La Corte prima di tutto ricorda che l'art. 103, comma 2 c.p.p vieta di sequestrare presso i difensori "carte o documenti relativi all'oggetto della difesa, salvo che costituiscano corpo del reato", dovendosi intendere per corpo del reato, come precisa l'art. 253 comma 2 c.p.p "le cose sulle quali o mediante le quali il reato è stato commesso nonché le cose che costituiscono il prodotto, il profitto o il prezzo." Se il sequestro non rispetta detti limiti non può essere utilizzato.

Non è consentito altresì "il sequestro delle cose pertinenti al reato necessarie per l'accertamento dei fatti" in quanto non basta a superare il divieto "la mera utilità probatoria dell'oggetto del sequestro, perché la legge non esige un quid pluris che giustifichi l'interferenza nel rapporto professionale cliente/difensore e cioè che l'atto o il documento appreso costituisca, esso stesso corpo del reato."

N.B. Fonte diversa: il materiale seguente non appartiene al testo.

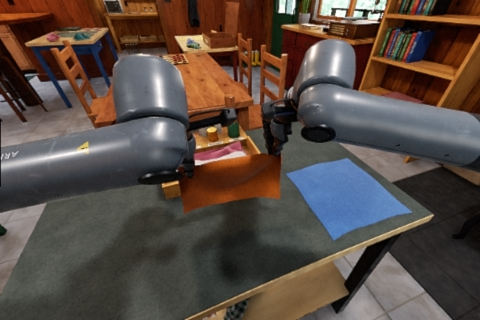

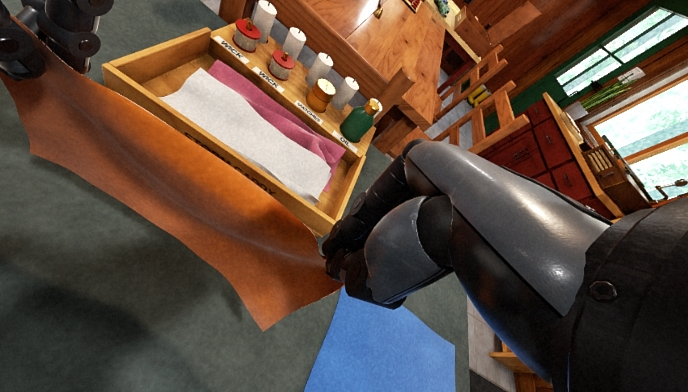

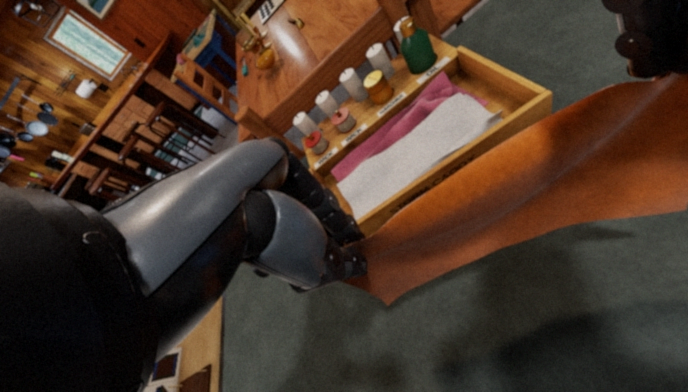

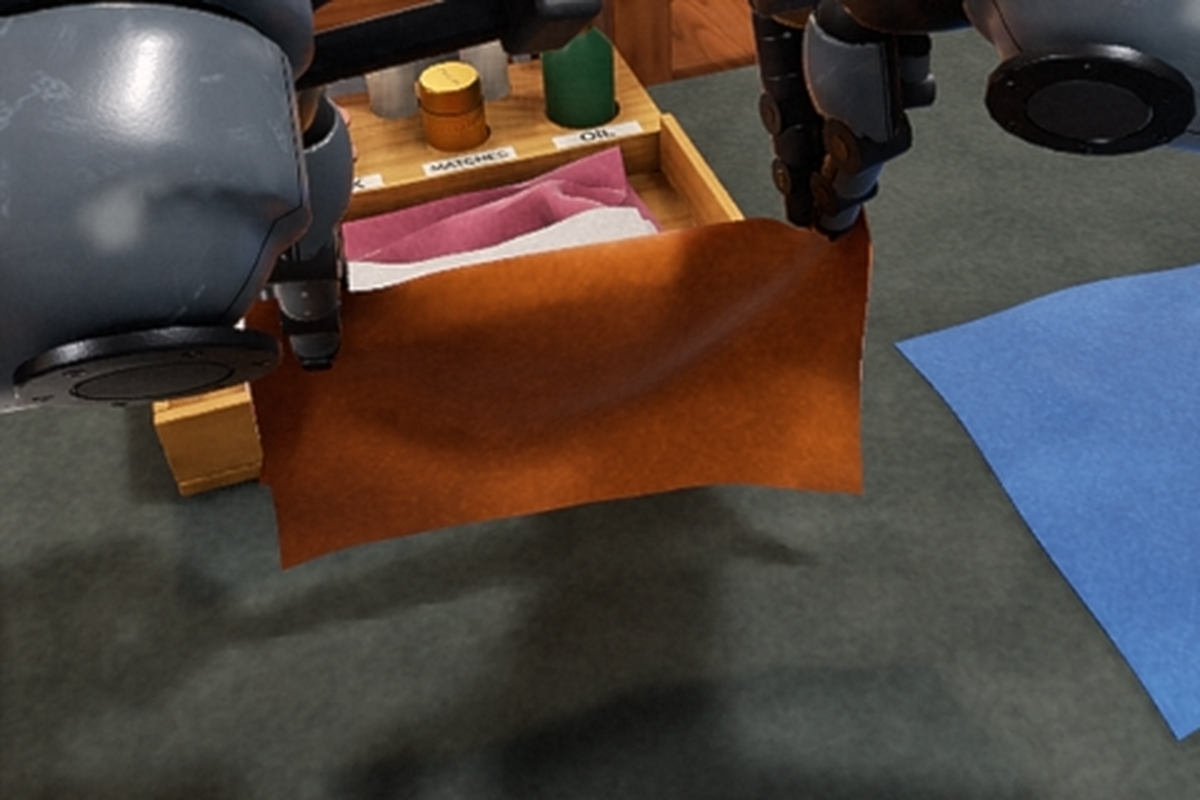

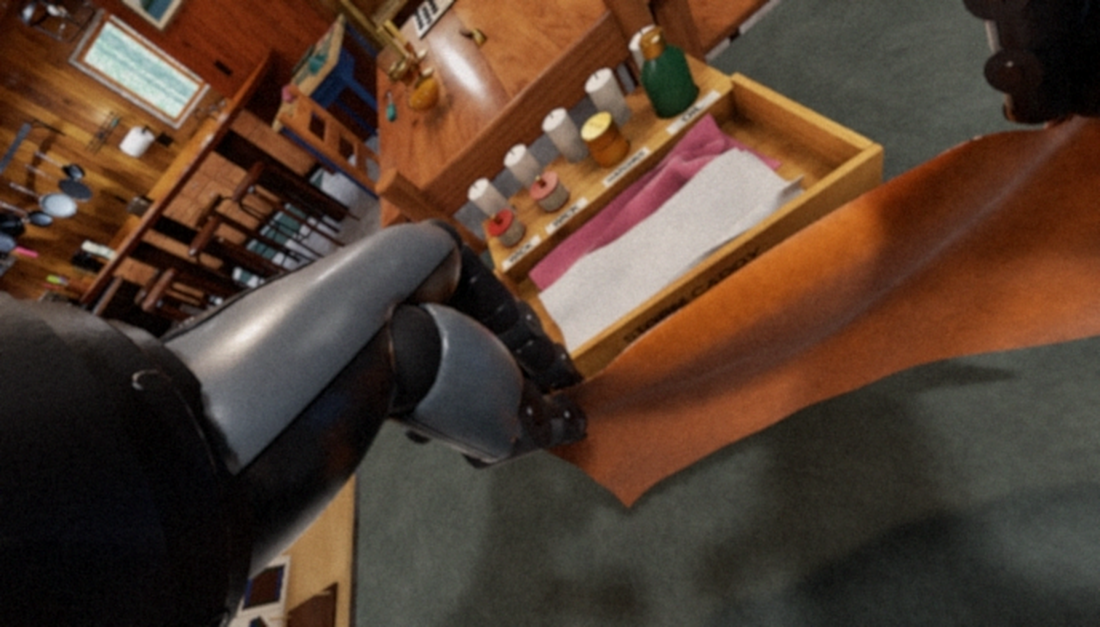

Alla luce di queste valutazioni di diritto e di fatto che fanno riferimenbto al caso di specie la Corte afferma quanto segue:

  • "per corpo del reato, in relazione alla fattispecie ex art. 481 c.p. così come contestata, debba intendersi esclusivamente l'istanza di ammissione al patrocinio a spese dello Stato apparentemente sottoscritta (dal cliente)."
  • "Quando alla documentazione che concerne i coimputati del (cliente), infatti l'estraneità rispetto alla nozione di corso del reato come sopra individuata è del tutto evidente" per cui il sequestro della stessa è ingiustificato.

Per quanto riguarda infine la documentazione informatica e cartacea che si riferisce al cliente contenuta nella cartellina a lui intestata, nelle cartelline dei coimputati e che è stata ritenuta "pertinente" al reato, il sequestro sarebbe vietato, visto che non concerne il corpo del reato.

Al Giudice del rinvio il compito di riesaminare la questione in base ai suddetti principi, per decidere quali documenti possono essere vincolati e quali restituiti.